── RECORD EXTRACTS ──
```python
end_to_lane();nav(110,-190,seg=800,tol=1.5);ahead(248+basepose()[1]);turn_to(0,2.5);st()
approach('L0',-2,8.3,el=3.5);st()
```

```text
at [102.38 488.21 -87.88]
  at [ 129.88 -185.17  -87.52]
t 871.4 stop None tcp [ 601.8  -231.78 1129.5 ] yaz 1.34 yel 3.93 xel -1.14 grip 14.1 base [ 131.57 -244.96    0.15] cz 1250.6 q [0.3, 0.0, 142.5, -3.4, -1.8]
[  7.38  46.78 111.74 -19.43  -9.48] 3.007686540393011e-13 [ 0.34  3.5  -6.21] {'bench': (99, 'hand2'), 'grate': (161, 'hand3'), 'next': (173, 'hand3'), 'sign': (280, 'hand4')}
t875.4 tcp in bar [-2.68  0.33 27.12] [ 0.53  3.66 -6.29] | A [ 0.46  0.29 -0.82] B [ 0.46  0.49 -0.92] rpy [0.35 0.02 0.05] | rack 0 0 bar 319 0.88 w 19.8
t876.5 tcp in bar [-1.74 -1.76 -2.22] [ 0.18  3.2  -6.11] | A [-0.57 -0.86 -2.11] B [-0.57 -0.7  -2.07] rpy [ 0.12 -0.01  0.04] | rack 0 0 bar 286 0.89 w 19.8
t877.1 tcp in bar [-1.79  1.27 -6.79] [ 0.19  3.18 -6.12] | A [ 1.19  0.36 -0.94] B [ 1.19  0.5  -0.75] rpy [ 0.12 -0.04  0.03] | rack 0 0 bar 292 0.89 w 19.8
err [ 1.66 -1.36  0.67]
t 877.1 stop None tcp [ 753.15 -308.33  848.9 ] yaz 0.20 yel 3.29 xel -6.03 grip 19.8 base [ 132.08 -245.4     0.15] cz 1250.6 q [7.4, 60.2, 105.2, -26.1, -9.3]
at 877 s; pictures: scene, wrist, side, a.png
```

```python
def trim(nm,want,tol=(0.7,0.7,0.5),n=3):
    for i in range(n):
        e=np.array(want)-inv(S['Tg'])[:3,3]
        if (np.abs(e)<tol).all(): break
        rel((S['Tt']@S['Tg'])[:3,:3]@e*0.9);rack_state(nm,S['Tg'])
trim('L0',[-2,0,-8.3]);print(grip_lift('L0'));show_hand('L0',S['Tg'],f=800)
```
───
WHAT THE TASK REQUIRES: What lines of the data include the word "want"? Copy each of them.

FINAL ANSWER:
def trim(nm,want,tol=(0.7,0.7,0.5),n=3):
        e=np.array(want)-inv(S['Tg'])[:3,3]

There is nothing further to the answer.